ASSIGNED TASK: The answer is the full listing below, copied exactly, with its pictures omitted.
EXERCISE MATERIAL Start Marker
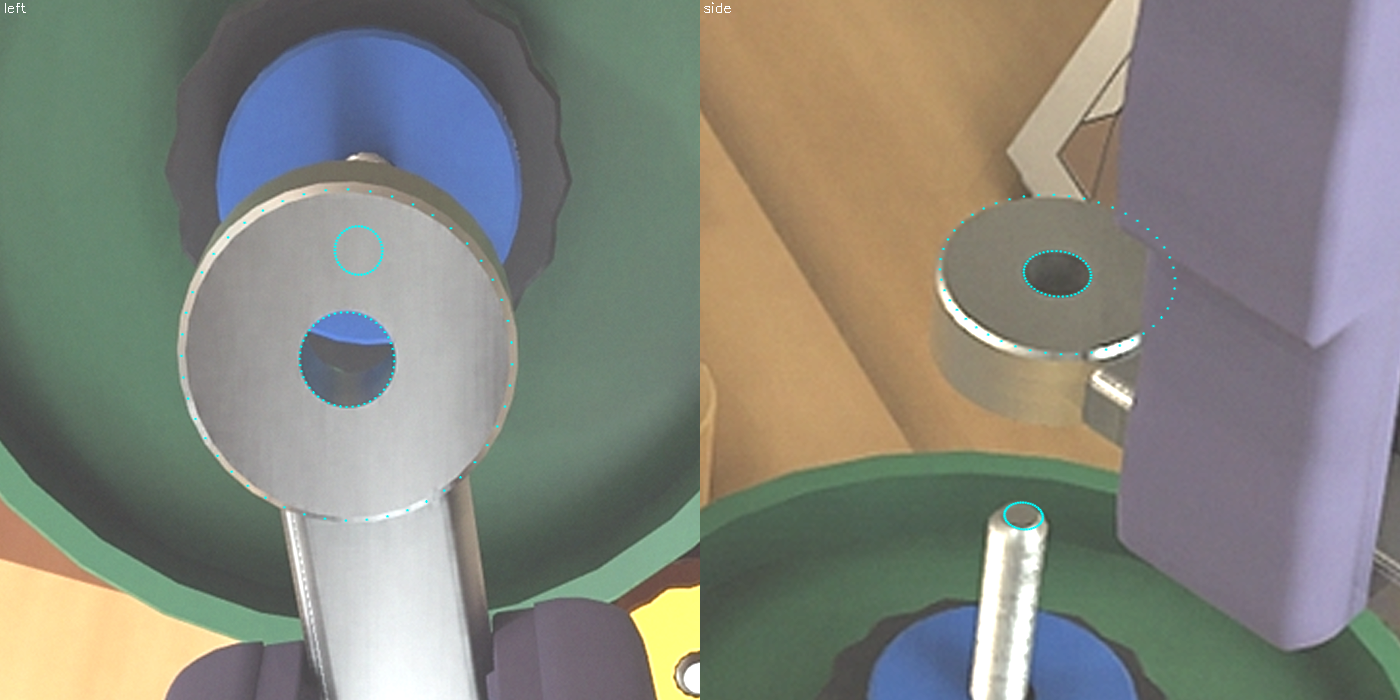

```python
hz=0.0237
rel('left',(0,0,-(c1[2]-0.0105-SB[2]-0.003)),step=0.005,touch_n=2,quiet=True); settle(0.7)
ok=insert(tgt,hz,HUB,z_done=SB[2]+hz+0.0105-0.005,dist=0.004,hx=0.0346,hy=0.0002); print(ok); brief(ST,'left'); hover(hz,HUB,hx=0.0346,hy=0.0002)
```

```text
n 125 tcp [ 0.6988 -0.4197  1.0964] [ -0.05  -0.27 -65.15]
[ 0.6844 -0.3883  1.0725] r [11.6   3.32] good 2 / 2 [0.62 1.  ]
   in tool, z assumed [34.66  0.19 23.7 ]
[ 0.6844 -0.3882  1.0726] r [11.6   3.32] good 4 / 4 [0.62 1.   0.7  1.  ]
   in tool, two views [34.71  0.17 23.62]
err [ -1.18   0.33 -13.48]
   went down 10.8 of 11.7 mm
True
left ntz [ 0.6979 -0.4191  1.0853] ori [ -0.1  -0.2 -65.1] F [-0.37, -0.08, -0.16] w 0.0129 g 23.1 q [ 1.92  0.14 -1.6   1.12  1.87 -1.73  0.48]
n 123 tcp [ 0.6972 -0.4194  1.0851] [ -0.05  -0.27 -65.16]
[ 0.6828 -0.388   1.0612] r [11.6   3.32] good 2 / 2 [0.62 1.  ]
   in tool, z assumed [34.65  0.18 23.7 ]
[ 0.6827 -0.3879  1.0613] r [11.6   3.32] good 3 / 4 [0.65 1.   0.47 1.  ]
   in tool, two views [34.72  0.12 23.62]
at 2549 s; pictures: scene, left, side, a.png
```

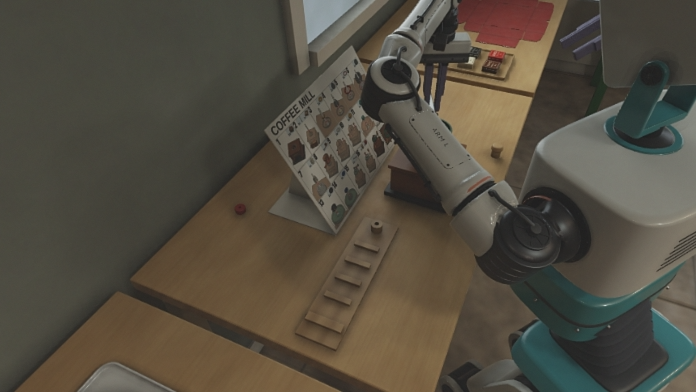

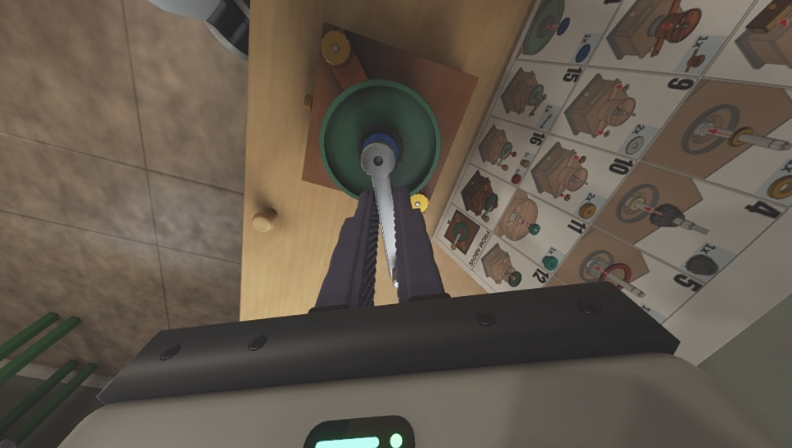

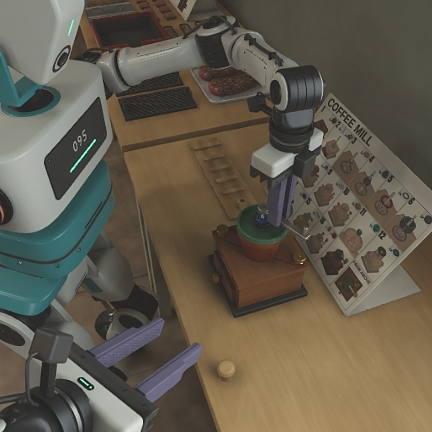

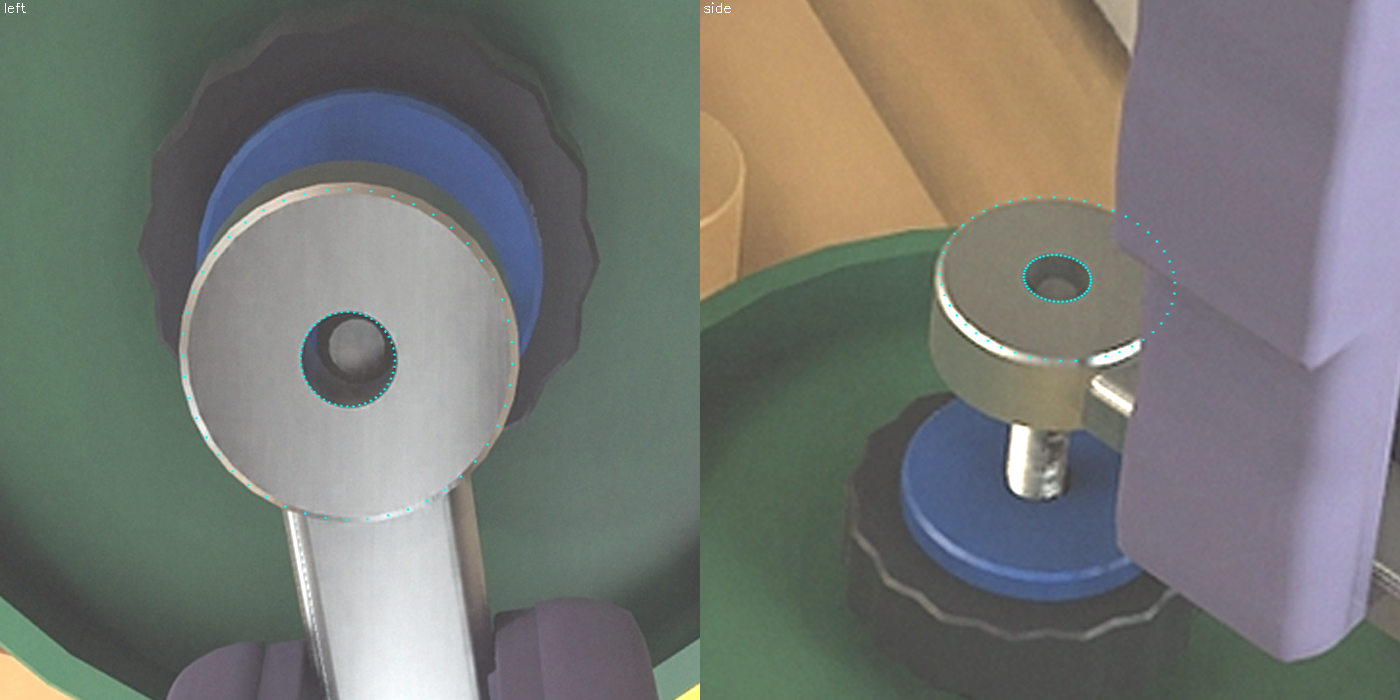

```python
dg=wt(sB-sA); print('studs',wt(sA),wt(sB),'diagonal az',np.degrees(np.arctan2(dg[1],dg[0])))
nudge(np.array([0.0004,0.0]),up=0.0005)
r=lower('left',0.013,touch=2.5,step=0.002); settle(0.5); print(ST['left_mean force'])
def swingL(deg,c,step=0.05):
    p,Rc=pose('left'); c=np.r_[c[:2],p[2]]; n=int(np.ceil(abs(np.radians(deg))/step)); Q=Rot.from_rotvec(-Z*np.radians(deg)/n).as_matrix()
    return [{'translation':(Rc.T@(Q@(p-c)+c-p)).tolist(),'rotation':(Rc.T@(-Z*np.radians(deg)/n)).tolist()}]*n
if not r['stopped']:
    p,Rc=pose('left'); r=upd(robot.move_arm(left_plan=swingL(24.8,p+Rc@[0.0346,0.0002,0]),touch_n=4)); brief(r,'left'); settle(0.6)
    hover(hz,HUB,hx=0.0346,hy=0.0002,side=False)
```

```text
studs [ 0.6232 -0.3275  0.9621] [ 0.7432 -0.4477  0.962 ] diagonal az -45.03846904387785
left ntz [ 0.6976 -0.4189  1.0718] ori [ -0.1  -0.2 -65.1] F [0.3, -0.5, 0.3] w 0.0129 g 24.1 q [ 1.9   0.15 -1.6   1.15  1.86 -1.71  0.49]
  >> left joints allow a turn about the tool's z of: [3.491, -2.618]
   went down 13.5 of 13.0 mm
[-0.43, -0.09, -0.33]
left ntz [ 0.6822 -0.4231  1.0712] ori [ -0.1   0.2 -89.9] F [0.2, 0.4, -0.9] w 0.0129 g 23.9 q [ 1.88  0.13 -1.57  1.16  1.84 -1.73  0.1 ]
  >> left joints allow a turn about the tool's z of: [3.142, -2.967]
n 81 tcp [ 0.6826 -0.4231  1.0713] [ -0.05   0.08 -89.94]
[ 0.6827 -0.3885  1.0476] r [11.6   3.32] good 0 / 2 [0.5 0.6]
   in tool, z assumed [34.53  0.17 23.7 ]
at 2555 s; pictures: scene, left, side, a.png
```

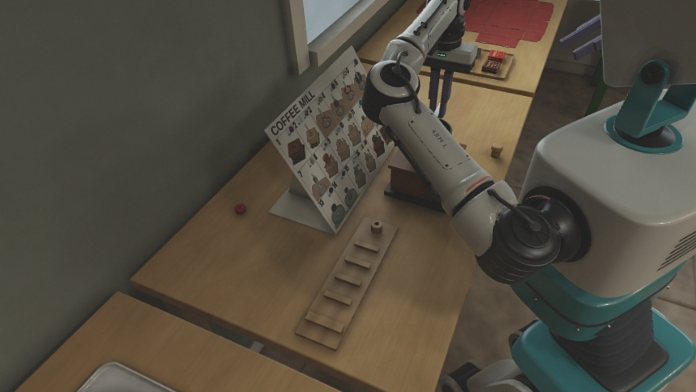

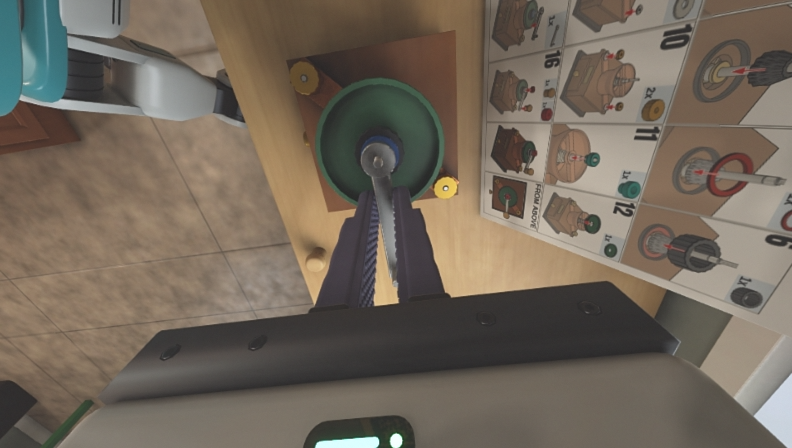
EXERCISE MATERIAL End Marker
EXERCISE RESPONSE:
```python
hz=0.0237
rel('left',(0,0,-(c1[2]-0.0105-SB[2]-0.003)),step=0.005,touch_n=2,quiet=True); settle(0.7)
ok=insert(tgt,hz,HUB,z_done=SB[2]+hz+0.0105-0.005,dist=0.004,hx=0.0346,hy=0.0002); print(ok); brief(ST,'left'); hover(hz,HUB,hx=0.0346,hy=0.0002)
```

```text
n 125 tcp [ 0.6988 -0.4197  1.0964] [ -0.05  -0.27 -65.15]
[ 0.6844 -0.3883  1.0725] r [11.6   3.32] good 2 / 2 [0.62 1.  ]
   in tool, z assumed [34.66  0.19 23.7 ]
[ 0.6844 -0.3882  1.0726] r [11.6   3.32] good 4 / 4 [0.62 1.   0.7  1.  ]
   in tool, two views [34.71  0.17 23.62]
err [ -1.18   0.33 -13.48]
   went down 10.8 of 11.7 mm
True
left ntz [ 0.6979 -0.4191  1.0853] ori [ -0.1  -0.2 -65.1] F [-0.37, -0.08, -0.16] w 0.0129 g 23.1 q [ 1.92  0.14 -1.6   1.12  1.87 -1.73  0.48]
n 123 tcp [ 0.6972 -0.4194  1.0851] [ -0.05  -0.27 -65.16]
[ 0.6828 -0.388   1.0612] r [11.6   3.32] good 2 / 2 [0.62 1.  ]
   in tool, z assumed [34.65  0.18 23.7 ]
[ 0.6827 -0.3879  1.0613] r [11.6   3.32] good 3 / 4 [0.65 1.   0.47 1.  ]
   in tool, two views [34.72  0.12 23.62]
at 2549 s; pictures: scene, left, side, a.png
```





```python
dg=wt(sB-sA); print('studs',wt(sA),wt(sB),'diagonal az',np.degrees(np.arctan2(dg[1],dg[0])))
nudge(np.array([0.0004,0.0]),up=0.0005)
r=lower('left',0.013,touch=2.5,step=0.002); settle(0.5); print(ST['left_mean force'])
def swingL(deg,c,step=0.05):
    p,Rc=pose('left'); c=np.r_[c[:2],p[2]]; n=int(np.ceil(abs(np.radians(deg))/step)); Q=Rot.from_rotvec(-Z*np.radians(deg)/n).as_matrix()
    return [{'translation':(Rc.T@(Q@(p-c)+c-p)).tolist(),'rotation':(Rc.T@(-Z*np.radians(deg)/n)).tolist()}]*n
if not r['stopped']:
    p,Rc=pose('left'); r=upd(robot.move_arm(left_plan=swingL(24.8,p+Rc@[0.0346,0.0002,0]),touch_n=4)); brief(r,'left'); settle(0.6)
    hover(hz,HUB,hx=0.0346,hy=0.0002,side=False)
```

```text
studs [ 0.6232 -0.3275  0.9621] [ 0.7432 -0.4477  0.962 ] diagonal az -45.03846904387785
left ntz [ 0.6976 -0.4189  1.0718] ori [ -0.1  -0.2 -65.1] F [0.3, -0.5, 0.3] w 0.0129 g 24.1 q [ 1.9   0.15 -1.6   1.15  1.86 -1.71  0.49]
  >> left joints allow a turn about the tool's z of: [3.491, -2.618]
   went down 13.5 of 13.0 mm
[-0.43, -0.09, -0.33]
left ntz [ 0.6822 -0.4231  1.0712] ori [ -0.1   0.2 -89.9] F [0.2, 0.4, -0.9] w 0.0129 g 23.9 q [ 1.88  0.13 -1.57  1.16  1.84 -1.73  0.1 ]
  >> left joints allow a turn about the tool's z of: [3.142, -2.967]
n 81 tcp [ 0.6826 -0.4231  1.0713] [ -0.05   0.08 -89.94]
[ 0.6827 -0.3885  1.0476] r [11.6   3.32] good 0 / 2 [0.5 0.6]
   in tool, z assumed [34.53  0.17 23.7 ]
at 2555 s; pictures: scene, left, side, a.png
```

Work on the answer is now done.